Much of our activity, like socializing and gossip, consists of us sounding the depths to ascertain these hierarchies and cognitively map our social topography:

The human ability to make these calculations hinges on a mental process called cognitive mapping. In a paper published in 2024, FeldmanHall and Assistant Professor of Cognitive and Psychological Sciences (Research) Apoorva Bhandari established that humans replay memories of daily social interactions while sleeping to build a mental map of their social network.

Even though people do not consciously recognize the relationship of every person in their social network to every other person, FeldmanHall said the maps they unconsciously create serve as reliable guides for whom to spread gossip to, whom not to spread gossip to and how gossip will travel.

Unfortunately for us, this mapping influences our biases because it makes us prone to repetitive behaviors instead of seeking to verify our assumptions:

In many cases, humans are known to make decisions that they think will maximize the rewards they receive while minimizing their losses. Sometimes, however, people’s choices are guided by automatic processes that they are unaware of and can be adversely impacted by so-called biases, systematic tendencies to fall into specific patterns of thought or behavior.

The computational modeling performed by the team and the results of their analyses suggest that when humans make sequential decisions, they can be swayed both by the rewards they expect to receive and a tendency to repeat action sequences they have performed before. Interestingly, however, the team found that the extent of this repetition bias varied significantly between participants, with some appearing more prone to follow habitual patterns of behavior.

Humans generally act toward rewards, but there is an inverse gambler’s fallacy — the notion that if the last few dice rolls were not in your favor, the next might be so you might as well keep going — which has us rely on repetition of what worked in the past.

This means that if socializing works for us, it rapidly becomes pathological, and we do it whether or not it is to our benefit.

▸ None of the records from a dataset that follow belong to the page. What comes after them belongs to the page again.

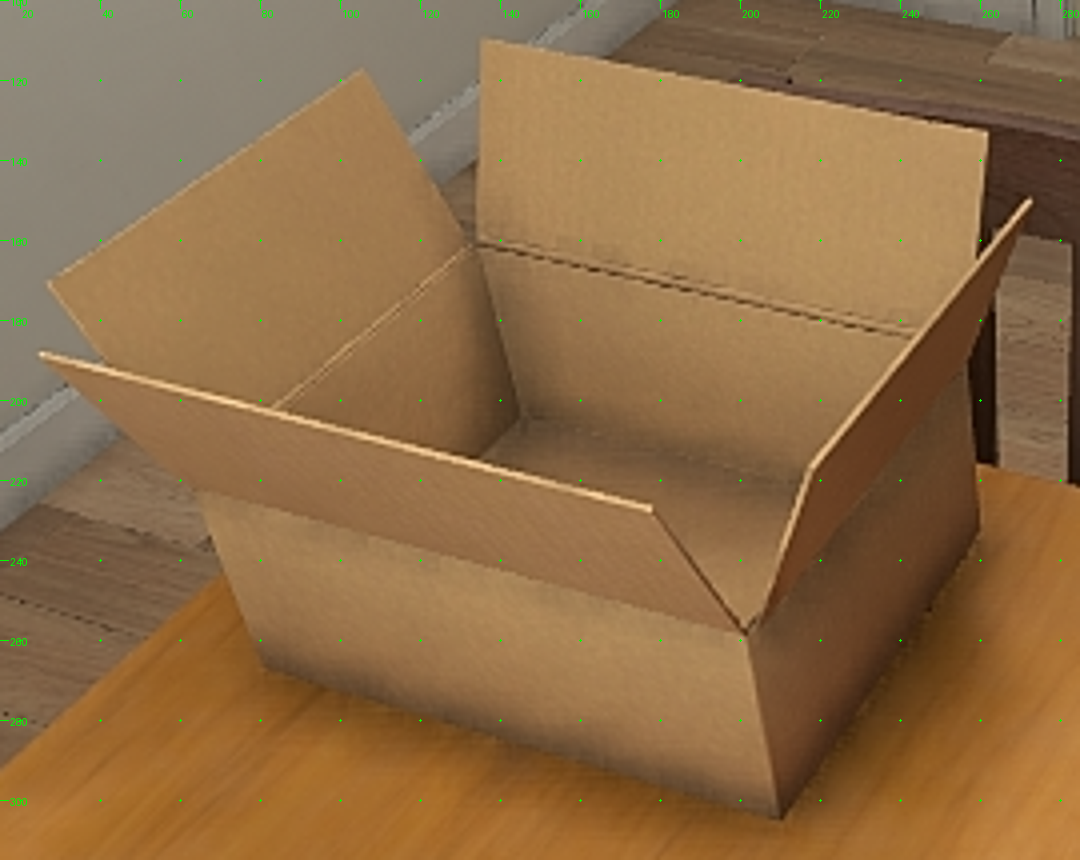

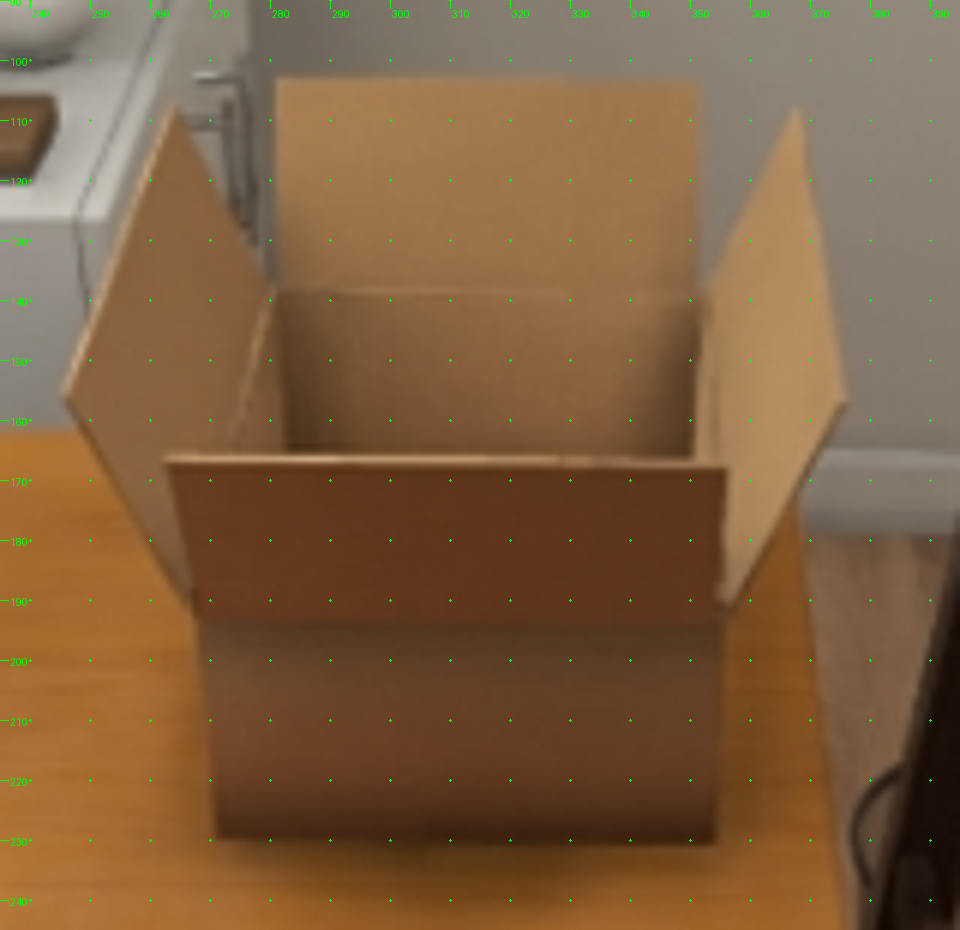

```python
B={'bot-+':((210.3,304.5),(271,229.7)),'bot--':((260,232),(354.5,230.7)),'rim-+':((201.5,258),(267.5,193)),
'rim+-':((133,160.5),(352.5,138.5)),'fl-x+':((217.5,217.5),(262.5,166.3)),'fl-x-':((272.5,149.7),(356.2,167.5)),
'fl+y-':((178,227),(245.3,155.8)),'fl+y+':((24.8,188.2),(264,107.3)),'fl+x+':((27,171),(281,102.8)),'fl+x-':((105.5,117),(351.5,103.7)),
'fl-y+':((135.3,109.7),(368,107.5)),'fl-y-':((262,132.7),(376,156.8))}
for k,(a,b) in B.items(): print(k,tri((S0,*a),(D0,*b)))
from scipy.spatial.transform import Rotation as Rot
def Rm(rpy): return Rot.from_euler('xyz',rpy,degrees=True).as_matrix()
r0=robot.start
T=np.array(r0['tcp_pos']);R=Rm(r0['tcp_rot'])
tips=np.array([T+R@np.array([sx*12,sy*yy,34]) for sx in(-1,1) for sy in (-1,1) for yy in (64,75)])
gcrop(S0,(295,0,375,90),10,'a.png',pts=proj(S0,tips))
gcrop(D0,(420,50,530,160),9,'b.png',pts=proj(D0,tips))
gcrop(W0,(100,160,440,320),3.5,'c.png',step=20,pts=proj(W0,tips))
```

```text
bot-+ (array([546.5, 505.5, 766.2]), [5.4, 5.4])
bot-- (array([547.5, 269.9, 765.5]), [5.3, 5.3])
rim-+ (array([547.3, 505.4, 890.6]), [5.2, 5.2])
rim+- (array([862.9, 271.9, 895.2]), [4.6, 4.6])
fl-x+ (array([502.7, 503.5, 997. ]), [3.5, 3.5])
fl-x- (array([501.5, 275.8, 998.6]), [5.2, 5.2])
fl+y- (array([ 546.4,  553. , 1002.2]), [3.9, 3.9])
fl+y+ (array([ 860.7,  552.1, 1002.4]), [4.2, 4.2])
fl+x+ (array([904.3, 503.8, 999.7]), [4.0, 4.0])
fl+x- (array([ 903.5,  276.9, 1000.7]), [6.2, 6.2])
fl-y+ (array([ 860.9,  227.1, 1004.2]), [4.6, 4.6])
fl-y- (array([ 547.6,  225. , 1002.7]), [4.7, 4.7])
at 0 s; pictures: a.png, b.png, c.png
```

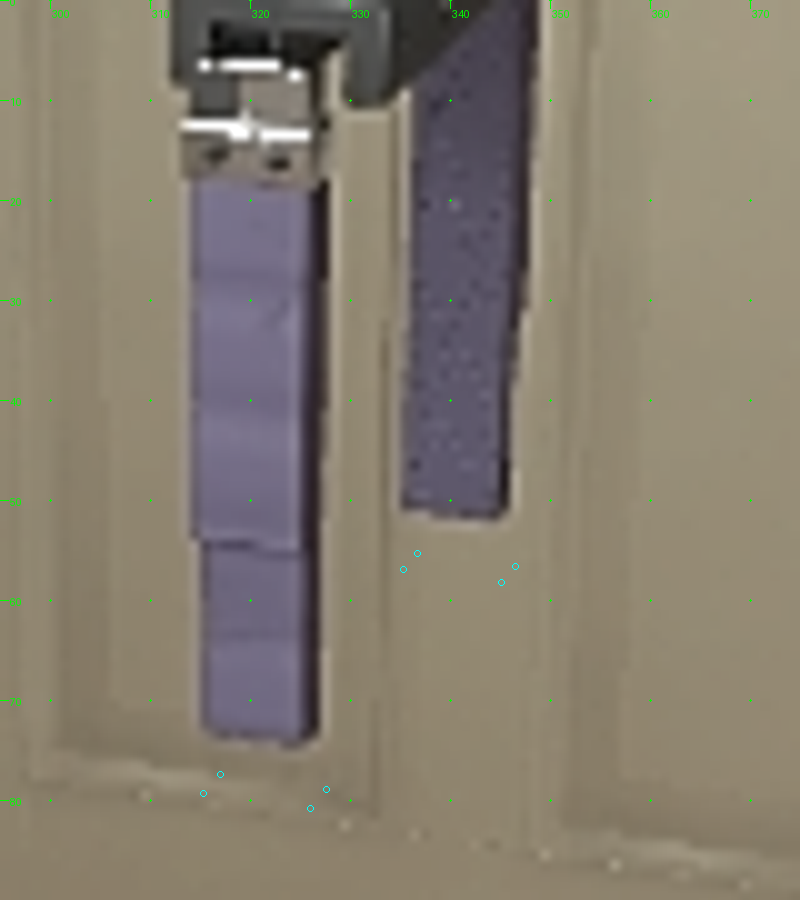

Humans tend toward a type of flocking behavior where, since our aim is to maintain a pleasant mental state, we flee from ideas that convey risk and fear, which causes us to jockey for position in the space outside of those realizations.

Since socializing helps us banish those dark fears, we become dependent on it, and quickly adopt a tendency to repeat those action sequences, at which point we are no longer acting toward a goal but toward the positive feelings that come from the perception of safety in our action sequences.

In the bigger picture, however, this serves our goal, since our goal is not in reality out there but in our minds in here, where we seek to maintain a stable and pleasant mental state so that we do not have mental breakdowns as mortal humans in a much bigger and tempestuous world.